Sensitive, selective, and analytical improvements to a porous silicon gas sensor

Conductometric porous silicon gas sensors consisting of a sensitive surface layer which is conducive to the rapid and reversible transduction of sub-ppm levels of analyte gas have been developed. Several new fabrication and testing methods allow the detection of a number of analytes including CO (<5 ppm), NOx (<1 ppm), SO2 (<1 ppm), and NH3 (500 ppb). We outline a progression of fabrication techniques, including an HCl cleaning process, which allow the formation of much more efficient porous silicon sensors. Selectivity and enhanced sensitivity are developed using electroless metal deposition to form a gold or tin oxide nanostructured framework interacting with the nanopore-coated microporous surface.
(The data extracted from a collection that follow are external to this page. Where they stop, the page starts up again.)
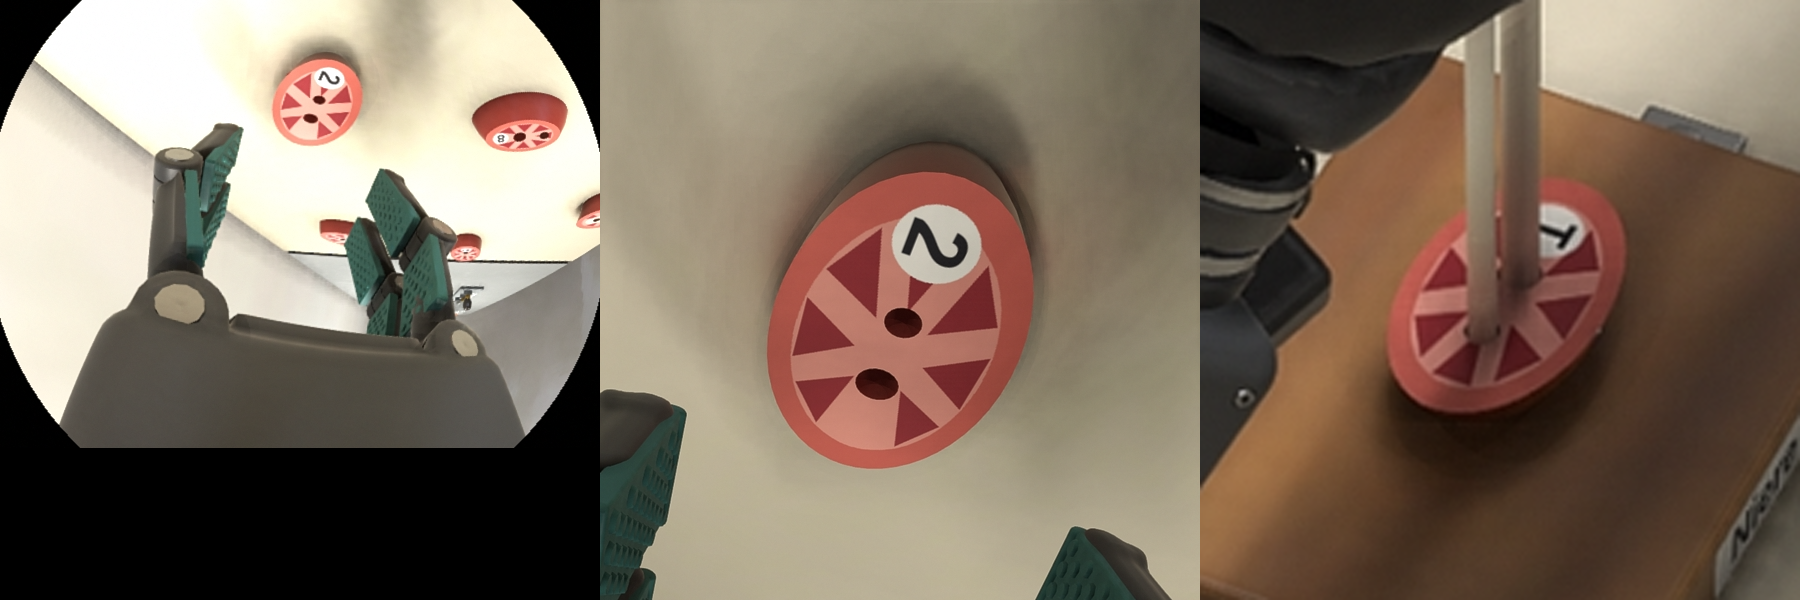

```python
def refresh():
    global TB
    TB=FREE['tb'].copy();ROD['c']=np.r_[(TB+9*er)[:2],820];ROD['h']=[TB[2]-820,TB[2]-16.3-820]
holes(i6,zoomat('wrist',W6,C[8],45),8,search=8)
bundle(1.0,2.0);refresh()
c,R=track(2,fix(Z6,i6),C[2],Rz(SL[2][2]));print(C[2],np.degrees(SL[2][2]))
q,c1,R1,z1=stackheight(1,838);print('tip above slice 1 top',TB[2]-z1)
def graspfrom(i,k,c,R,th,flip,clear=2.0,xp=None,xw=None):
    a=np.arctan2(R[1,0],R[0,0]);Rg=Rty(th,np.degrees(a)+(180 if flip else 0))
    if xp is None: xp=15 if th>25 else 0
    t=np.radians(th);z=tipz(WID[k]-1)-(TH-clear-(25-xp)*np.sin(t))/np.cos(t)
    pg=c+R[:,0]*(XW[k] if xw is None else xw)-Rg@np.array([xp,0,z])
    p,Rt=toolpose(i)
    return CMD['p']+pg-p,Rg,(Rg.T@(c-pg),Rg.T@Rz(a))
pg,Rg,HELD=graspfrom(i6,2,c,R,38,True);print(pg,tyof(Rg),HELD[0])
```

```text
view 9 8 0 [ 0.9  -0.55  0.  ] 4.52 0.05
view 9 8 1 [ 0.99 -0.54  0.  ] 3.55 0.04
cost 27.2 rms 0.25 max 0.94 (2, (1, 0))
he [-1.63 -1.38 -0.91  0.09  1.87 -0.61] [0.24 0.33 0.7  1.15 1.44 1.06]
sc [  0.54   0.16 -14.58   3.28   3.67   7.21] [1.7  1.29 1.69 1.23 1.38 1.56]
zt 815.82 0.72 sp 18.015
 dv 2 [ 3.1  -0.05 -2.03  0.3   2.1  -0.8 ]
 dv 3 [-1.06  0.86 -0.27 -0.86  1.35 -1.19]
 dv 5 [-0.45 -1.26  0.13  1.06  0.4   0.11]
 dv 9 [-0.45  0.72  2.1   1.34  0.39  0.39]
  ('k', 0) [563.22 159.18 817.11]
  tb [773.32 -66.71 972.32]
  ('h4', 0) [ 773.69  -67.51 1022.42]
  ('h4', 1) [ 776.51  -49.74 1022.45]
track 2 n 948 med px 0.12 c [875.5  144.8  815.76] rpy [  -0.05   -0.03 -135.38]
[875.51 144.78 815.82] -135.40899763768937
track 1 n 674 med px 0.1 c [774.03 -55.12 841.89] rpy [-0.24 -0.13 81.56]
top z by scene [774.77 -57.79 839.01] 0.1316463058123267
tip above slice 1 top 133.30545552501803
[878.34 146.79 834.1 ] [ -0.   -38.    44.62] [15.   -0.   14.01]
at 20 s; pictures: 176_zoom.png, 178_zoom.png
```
The ability to monitor sensor response in the presence of external noise sources is increased with the introduction of an FFT filtering technique. These studies present the first detection of CO with a porous silicon sensor as well as a considerable improvement in the sensitivity to NH3. It is suggested that a diffusion-based model can be used to parameterize the response of the sensors. We demonstrate several applications of these sensors to the monitoring of gas mixtures as exemplified by the NH3/NOx system. The potential for these sensors in arrayed configurations with integrated CMOS devices is considered.